K-State, PrecisionHawk Partner to Create Apps to Turn Aerial Field Crop Images into Useful Data

A research and technology development partnership between two of the nation's leaders in the unmanned aerial vehicles industry is taking flight.

Kansas State University and PrecisionHawk Inc. are using the company's unmanned aerial systems to turn aerial images of corn fields and eventually other crops into apps and programs that tell farmers useful data about their crop and potential production issues. Credit: PrecisionHawk

Kansas State University recently signed a research partnership with PrecisionHawk Inc., a Raleigh, North Carolina, company that develops unmanned aerial systems, or UAS, and applications that manage the data collected by the vehicles while in operation. The partnership establishes the four-year project "Advancing an end-to-end solution for agricultural applications of unmanned aerial systems and remote sensing," which begins in September.

"Our newly formed partnership with PrecisionHawk really illustrates how targeted corporate-sponsored research can advance not only private sector interest, but also the university's mission of research, education and outreach at the same time," said Kent Glasscock, president of the Kansas State University Institute for Commercialization, which facilitated the research partnership. "Because of how well the partnership is tailored for these interests, it's a real win-win for both Kansas State University and PrecisionHawk."

"This relationship underscores the kind of interdisciplinary breadth the K-State 2025 vision encourages because it encompasses corporate engagement and the university's groundbreaking leadership in unmanned aerial systems education, research and operations," said Karen Burg, vice president for research and professor of chemical engineering. "Unmanned aerial vehicles are an emerging technology that will support precision agriculture, and Kansas State University's expertise in building and protecting global food systems makes us a great fit for this kind of collaboration."

Under the project, a Kansas State University agronomy expert and researchers at Kansas State University Salina are using their expertise to help PrecisionHawk create apps and programs that turn the aerial images of corn fields — and eventually other field crops — into useful data about a potential crop production issues, such as yield-limiting factor and characterization of yield potential, such as plant growth.

"There has been a big boom in UAS use and in the data being collected," said Ignacio Ciampitti, assistant professor of agronomy and the project's lead. "The key issue now is not whether this technology can collect the images we need, but how we can translate those pictures into scientifically sound and useful information. With this project we're creating tools that farmers and agronomists can use on these pictures to get information about a crop, such as its potential productivity, and then adjust their practices based on the tools' results."

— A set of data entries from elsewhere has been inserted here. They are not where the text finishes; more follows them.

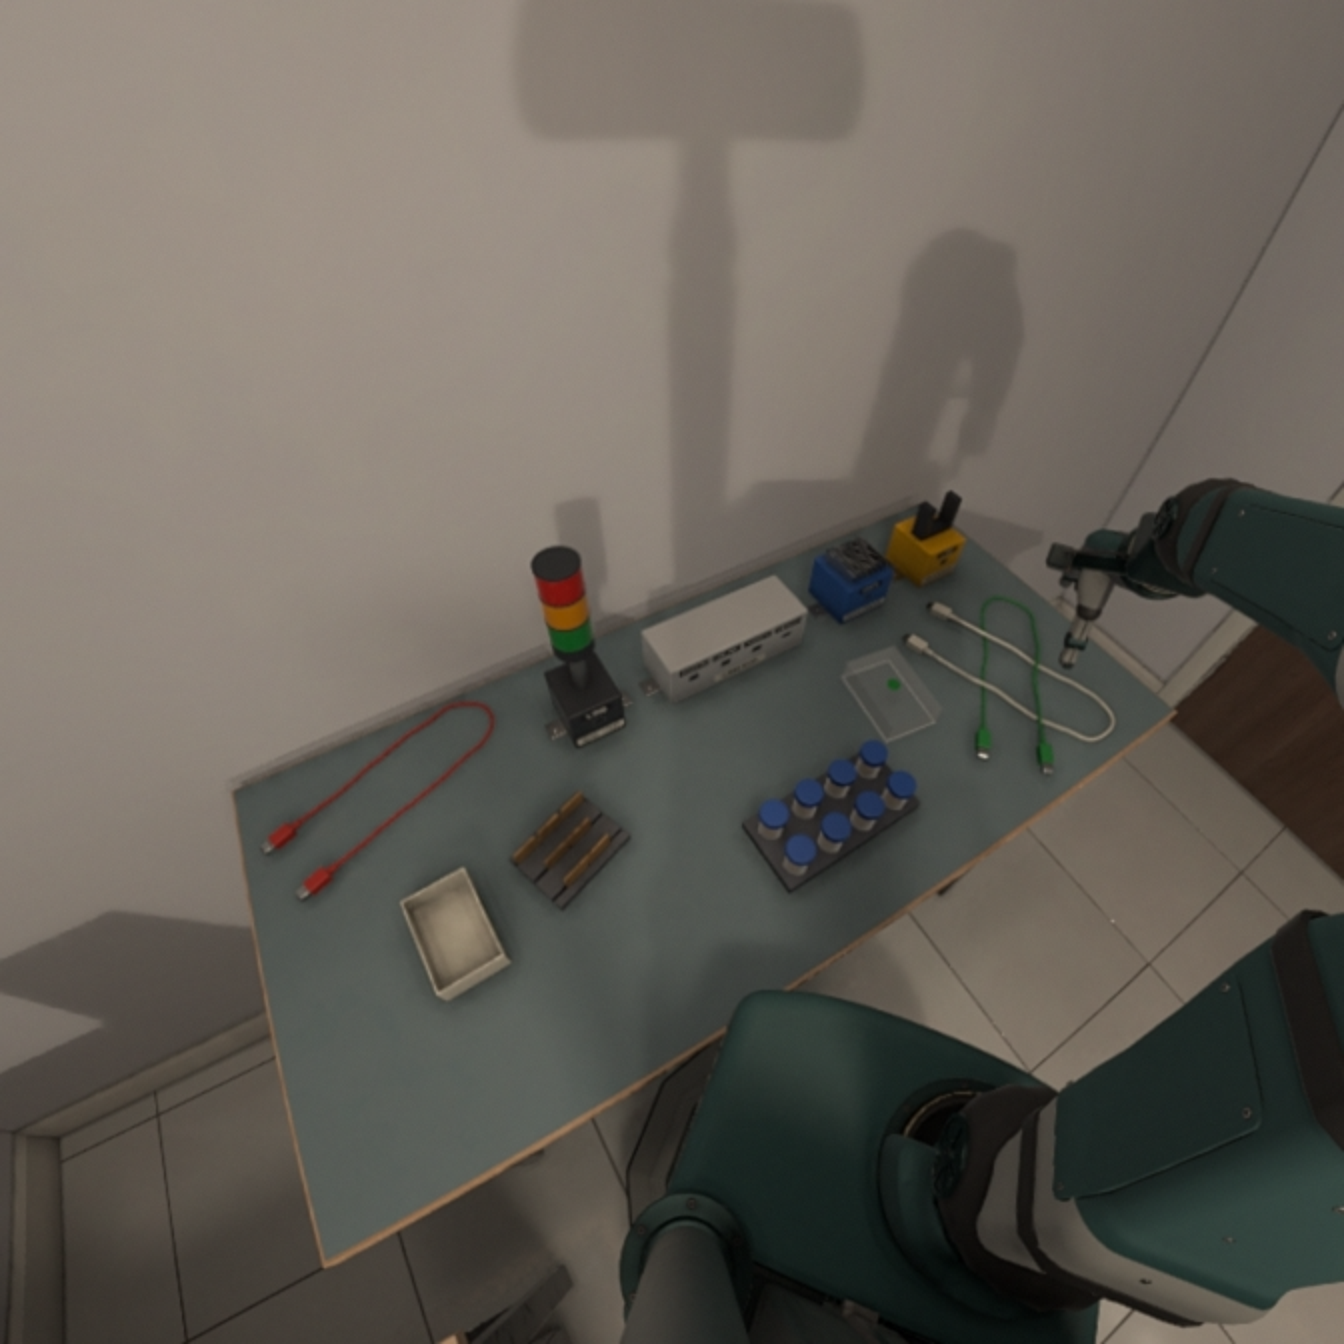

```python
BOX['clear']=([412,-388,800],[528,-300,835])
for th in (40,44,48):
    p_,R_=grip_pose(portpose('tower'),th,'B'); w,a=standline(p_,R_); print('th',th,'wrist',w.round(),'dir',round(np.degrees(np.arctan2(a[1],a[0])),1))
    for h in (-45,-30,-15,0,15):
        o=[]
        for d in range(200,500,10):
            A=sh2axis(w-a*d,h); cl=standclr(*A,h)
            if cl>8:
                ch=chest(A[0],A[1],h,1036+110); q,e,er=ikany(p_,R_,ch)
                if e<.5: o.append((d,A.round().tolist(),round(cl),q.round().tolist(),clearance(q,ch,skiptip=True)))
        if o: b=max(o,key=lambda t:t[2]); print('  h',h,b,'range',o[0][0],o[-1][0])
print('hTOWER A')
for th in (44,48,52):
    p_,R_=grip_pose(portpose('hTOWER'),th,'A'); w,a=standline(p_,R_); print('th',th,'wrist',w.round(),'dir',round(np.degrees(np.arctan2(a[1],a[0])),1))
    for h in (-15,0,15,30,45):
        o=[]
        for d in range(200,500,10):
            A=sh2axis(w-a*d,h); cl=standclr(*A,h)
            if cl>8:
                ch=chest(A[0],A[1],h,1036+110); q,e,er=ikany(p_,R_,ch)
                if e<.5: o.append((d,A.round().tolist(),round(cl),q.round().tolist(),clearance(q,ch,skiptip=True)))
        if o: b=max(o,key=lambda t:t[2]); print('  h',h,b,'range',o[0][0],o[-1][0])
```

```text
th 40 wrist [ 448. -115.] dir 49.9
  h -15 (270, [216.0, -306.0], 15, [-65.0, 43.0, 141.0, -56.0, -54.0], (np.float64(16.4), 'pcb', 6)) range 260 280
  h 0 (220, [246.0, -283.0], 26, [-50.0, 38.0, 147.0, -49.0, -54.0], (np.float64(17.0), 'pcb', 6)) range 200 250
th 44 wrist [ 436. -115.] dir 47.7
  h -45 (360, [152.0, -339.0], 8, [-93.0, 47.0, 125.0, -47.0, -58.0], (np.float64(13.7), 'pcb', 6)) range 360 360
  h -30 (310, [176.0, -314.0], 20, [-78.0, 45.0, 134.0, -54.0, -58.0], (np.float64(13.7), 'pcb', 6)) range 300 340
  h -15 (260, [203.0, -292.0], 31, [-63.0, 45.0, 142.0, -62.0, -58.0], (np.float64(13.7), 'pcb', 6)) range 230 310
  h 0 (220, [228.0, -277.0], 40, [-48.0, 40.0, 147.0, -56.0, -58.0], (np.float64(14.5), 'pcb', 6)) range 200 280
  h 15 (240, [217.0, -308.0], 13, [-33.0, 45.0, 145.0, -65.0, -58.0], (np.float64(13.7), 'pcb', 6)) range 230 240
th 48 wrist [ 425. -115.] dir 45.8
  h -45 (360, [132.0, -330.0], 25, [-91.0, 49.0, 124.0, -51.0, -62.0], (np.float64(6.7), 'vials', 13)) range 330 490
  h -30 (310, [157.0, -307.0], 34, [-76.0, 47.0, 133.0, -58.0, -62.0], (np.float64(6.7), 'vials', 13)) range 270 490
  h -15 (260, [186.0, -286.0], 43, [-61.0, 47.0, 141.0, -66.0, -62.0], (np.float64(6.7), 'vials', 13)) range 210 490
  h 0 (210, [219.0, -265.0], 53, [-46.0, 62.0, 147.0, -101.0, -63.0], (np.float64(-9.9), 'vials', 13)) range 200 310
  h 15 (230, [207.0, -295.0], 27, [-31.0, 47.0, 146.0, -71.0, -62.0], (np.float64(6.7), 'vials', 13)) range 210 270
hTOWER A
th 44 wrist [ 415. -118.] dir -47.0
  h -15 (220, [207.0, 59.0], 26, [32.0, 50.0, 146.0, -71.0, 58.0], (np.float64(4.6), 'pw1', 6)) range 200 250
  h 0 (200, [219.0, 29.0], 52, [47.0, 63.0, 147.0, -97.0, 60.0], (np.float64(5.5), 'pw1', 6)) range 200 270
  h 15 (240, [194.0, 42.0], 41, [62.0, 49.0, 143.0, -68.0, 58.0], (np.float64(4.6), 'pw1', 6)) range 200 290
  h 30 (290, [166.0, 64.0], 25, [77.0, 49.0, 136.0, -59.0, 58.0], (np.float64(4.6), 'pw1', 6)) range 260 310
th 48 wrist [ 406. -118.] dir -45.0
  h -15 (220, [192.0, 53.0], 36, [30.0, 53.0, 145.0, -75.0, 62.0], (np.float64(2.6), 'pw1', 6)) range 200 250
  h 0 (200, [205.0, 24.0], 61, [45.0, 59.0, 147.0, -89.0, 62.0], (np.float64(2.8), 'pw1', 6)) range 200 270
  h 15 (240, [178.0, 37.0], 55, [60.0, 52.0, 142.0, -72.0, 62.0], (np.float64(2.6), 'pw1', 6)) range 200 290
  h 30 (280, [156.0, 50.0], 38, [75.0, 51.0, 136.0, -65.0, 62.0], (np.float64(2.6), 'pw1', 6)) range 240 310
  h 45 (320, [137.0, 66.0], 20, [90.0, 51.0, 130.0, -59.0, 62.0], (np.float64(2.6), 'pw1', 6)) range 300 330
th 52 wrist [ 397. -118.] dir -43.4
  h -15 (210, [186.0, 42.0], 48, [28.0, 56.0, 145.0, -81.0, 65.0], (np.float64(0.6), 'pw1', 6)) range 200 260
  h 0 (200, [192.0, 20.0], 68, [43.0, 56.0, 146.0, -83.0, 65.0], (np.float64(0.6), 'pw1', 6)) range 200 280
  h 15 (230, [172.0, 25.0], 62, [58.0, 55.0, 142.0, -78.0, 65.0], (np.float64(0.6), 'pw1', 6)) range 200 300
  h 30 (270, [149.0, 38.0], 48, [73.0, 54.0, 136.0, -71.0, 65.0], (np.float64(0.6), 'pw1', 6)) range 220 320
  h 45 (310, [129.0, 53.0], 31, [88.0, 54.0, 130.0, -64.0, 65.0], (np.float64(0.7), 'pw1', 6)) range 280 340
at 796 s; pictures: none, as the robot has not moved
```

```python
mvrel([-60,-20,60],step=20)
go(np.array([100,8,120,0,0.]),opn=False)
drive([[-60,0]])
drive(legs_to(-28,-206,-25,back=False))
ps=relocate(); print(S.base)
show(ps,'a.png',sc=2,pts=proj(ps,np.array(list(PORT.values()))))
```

Researchers at K-State Salina are conducting flights to determine what photo and video sensors work best to get the maximum information about a field while a vehicle is in flight.

Ciampitti is taking information from the images and helping develop algorithms that can be converted into computer software or apps for PrecisionHawk's Algorithm Marketplace, a recently launched app store with data analysis tools for the UAS market. The store is meant to simplify how UAS operators interpret data collected from a vehicle's geographic information system during flight. The marketplace currently has apps that include counting the plants in a field and estimating the plants' health once the crop matures.

The resulting app from the Kansas State University-PrecisionHawk partnership will be able to connect information collected via imagery with support decision tools to estimate yield response to varied management practices with the final goal of predicting site-specific yield potential. Ciampitti anticipates this technology also will be used to predict similar outputs for soybeans, sorghum and other crops.

"Kansas State University has an international reputation for excellence in agricultural research and an innovative approach in adopting new technologies," said Allison Ferguson, director of education and research partnerships at PrecisionHawk. "Aerial data is an exciting and new component of precision agriculture, but in order to leverage its full potential, growers need more than imagery from a UAV. Through this partnership, we are committed to the development of critical decision-support tools to provide growers with information to advance agricultural productivity through the Algorithm Marketplace."

Kansas State University and PrecisionHawk are both members of the Federal Aviation Administration's Center of Excellence for Unmanned Aircraft Systems.